Regolamentare il settore, in maniera semplice e chiara per ottenere risultati concreti e non solo per aumentare la burocrazia. È un quadro articolato quello sulle lobby che esce dal ciclo di audizioni in commissione Affari costituzionali al Senato sul ddl “Disciplina dell’attività di rappresentanza di interessi particolari nelle relazioni istituzionali” in cui, però, abbondano i punti in comune. Sul registro obbligatorio tutti sono d’accordo (anche se con qualche sfumatura diversa), mentre emerge qualche distanza sulla gestione delle cosiddette ‘revolving door’, cioè il passaggio tra pubblica amministrazione e società di rappresentazione di interessi.
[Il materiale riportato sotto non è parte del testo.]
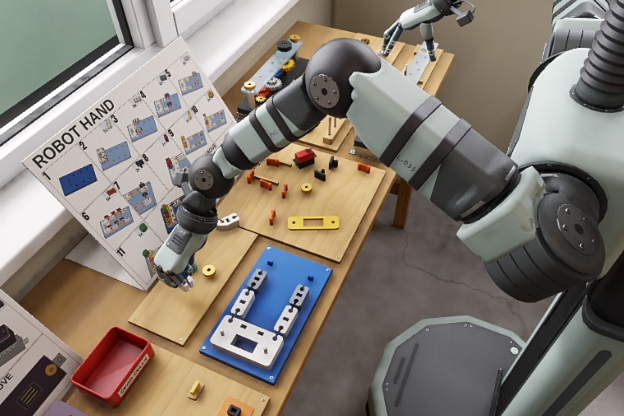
REGISTRO OBBLIGATORIO: OK QUASI UNANIME

Ferpi, Sec, il Chiostro, FB & Associati e Open Gate Italia, concordano sull’obbligatorietà del Registro a cui i portatori di interesse devono iscriversi, così come stabilito dal ddl. L’unica sfumatura è quella di Reti, per cui il Registro dovrebbe essere volontario e prevedere meccanismi di premialità. Secondo Sec, invece, per le società di consulenza il Registro dovrebbe essere ancora più ‘stringente’ perchè queste dovrebbero pubblicare anche i nominativi dei clienti per i quali svolgono l’attività e dei relativi compensi. Per il Chiostro, l’iscrizione dovrebbe essere consentita solo a chi rispetta determinati requisiti di onorabilità, mentre per FB dovrebbe essere accompagnato da un codice deontologico da sottoscrivere.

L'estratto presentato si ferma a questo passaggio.